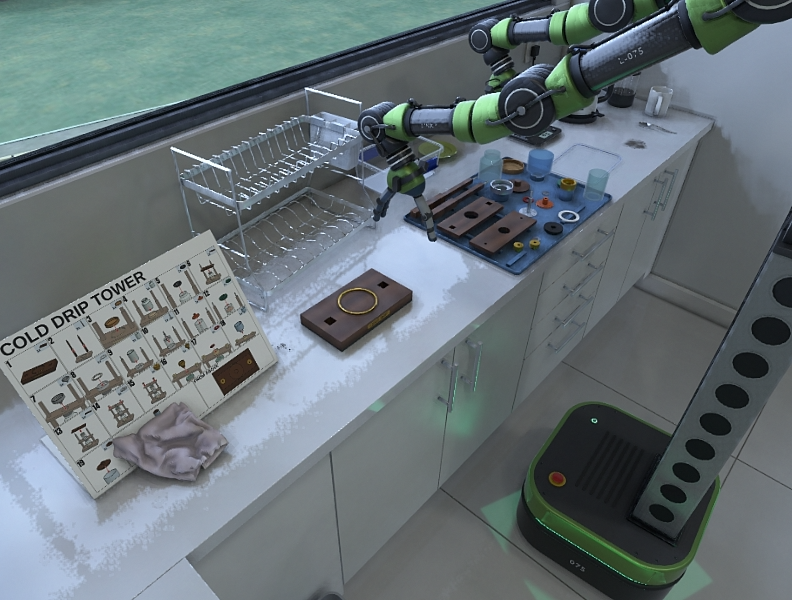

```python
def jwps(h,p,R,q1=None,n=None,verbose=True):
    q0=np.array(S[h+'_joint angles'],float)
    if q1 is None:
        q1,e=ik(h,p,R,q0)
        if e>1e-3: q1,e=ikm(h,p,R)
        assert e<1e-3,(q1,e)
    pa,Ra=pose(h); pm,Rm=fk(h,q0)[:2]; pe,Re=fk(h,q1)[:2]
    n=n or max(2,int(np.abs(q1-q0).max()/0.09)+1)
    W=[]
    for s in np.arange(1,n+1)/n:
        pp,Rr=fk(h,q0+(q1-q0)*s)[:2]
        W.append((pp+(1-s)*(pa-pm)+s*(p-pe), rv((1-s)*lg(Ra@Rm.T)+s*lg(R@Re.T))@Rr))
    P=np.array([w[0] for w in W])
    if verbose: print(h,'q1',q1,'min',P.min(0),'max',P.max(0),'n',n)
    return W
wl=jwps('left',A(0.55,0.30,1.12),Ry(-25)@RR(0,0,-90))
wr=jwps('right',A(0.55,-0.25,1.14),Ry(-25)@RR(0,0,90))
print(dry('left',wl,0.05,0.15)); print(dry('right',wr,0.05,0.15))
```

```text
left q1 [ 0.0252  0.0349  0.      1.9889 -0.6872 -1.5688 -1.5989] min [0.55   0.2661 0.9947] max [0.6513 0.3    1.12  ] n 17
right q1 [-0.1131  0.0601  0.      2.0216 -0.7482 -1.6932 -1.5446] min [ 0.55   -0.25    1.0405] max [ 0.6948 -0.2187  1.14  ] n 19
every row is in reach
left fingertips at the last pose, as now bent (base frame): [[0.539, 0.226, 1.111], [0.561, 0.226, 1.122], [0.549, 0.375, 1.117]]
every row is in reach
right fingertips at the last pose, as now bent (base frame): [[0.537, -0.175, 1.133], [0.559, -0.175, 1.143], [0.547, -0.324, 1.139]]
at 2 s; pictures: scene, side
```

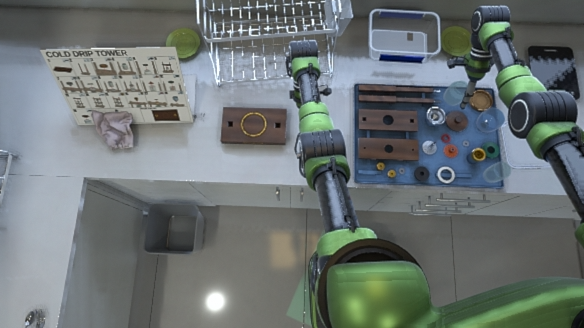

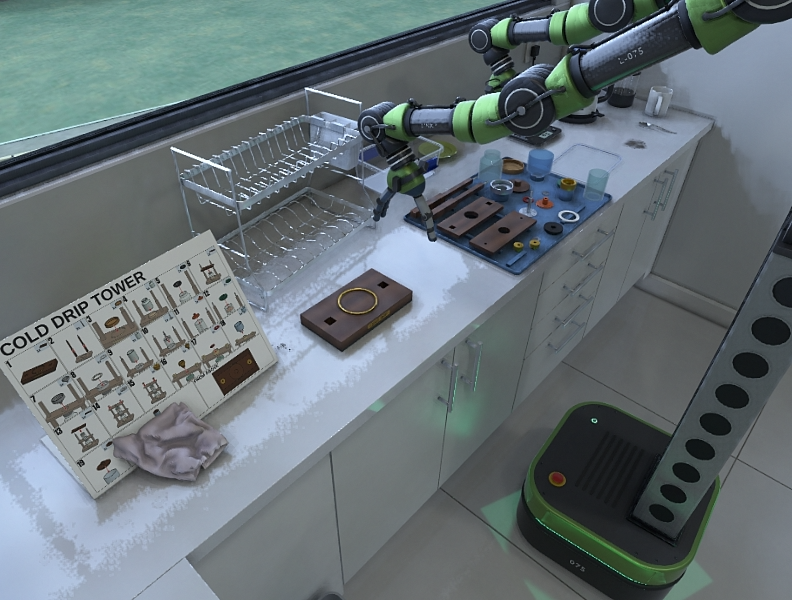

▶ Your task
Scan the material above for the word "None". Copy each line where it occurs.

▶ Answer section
def jwps(h,p,R,q1=None,n=None,verbose=True):
    if q1 is None:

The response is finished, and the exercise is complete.